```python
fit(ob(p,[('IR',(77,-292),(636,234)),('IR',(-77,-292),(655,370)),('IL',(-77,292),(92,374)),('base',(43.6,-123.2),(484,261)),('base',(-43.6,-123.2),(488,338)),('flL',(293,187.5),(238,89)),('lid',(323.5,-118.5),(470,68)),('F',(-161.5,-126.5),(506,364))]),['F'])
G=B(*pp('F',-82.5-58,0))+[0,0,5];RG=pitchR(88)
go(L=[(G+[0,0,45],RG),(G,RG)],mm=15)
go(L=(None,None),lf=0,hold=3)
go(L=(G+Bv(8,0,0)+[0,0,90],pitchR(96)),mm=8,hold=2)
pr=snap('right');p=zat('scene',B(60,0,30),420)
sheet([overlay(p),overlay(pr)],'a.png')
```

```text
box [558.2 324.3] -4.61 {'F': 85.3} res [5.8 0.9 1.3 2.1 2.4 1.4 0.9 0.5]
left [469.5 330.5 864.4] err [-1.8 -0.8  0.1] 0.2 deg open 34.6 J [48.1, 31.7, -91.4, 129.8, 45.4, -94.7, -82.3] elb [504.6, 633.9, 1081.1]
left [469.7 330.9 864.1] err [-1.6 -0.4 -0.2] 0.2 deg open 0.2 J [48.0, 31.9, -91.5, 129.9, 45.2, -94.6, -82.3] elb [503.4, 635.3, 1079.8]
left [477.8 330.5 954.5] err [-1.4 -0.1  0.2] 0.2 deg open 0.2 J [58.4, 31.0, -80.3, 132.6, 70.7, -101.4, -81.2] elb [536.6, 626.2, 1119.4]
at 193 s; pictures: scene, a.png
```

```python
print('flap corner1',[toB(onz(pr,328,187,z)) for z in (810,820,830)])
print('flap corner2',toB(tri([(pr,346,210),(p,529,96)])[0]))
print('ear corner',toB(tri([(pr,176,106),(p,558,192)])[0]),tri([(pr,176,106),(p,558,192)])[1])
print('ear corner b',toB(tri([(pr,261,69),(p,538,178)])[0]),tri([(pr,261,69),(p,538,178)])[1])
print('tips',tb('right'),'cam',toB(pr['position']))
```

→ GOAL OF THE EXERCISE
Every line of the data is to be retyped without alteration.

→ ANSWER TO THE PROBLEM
```python
fit(ob(p,[('IR',(77,-292),(636,234)),('IR',(-77,-292),(655,370)),('IL',(-77,292),(92,374)),('base',(43.6,-123.2),(484,261)),('base',(-43.6,-123.2),(488,338)),('flL',(293,187.5),(238,89)),('lid',(323.5,-118.5),(470,68)),('F',(-161.5,-126.5),(506,364))]),['F'])
G=B(*pp('F',-82.5-58,0))+[0,0,5];RG=pitchR(88)
go(L=[(G+[0,0,45],RG),(G,RG)],mm=15)
go(L=(None,None),lf=0,hold=3)
go(L=(G+Bv(8,0,0)+[0,0,90],pitchR(96)),mm=8,hold=2)
pr=snap('right');p=zat('scene',B(60,0,30),420)
sheet([overlay(p),overlay(pr)],'a.png')
```

```text
box [558.2 324.3] -4.61 {'F': 85.3} res [5.8 0.9 1.3 2.1 2.4 1.4 0.9 0.5]
left [469.5 330.5 864.4] err [-1.8 -0.8  0.1] 0.2 deg open 34.6 J [48.1, 31.7, -91.4, 129.8, 45.4, -94.7, -82.3] elb [504.6, 633.9, 1081.1]
left [469.7 330.9 864.1] err [-1.6 -0.4 -0.2] 0.2 deg open 0.2 J [48.0, 31.9, -91.5, 129.9, 45.2, -94.6, -82.3] elb [503.4, 635.3, 1079.8]
left [477.8 330.5 954.5] err [-1.4 -0.1  0.2] 0.2 deg open 0.2 J [58.4, 31.0, -80.3, 132.6, 70.7, -101.4, -81.2] elb [536.6, 626.2, 1119.4]
at 193 s; pictures: scene, a.png
```

```python
print('flap corner1',[toB(onz(pr,328,187,z)) for z in (810,820,830)])
print('flap corner2',toB(tri([(pr,346,210),(p,529,96)])[0]))
print('ear corner',toB(tri([(pr,176,106),(p,558,192)])[0]),tri([(pr,176,106),(p,558,192)])[1])
print('ear corner b',toB(tri([(pr,261,69),(p,538,178)])[0]),tri([(pr,261,69),(p,538,178)])[1])
print('tips',tb('right'),'cam',toB(pr['position']))
```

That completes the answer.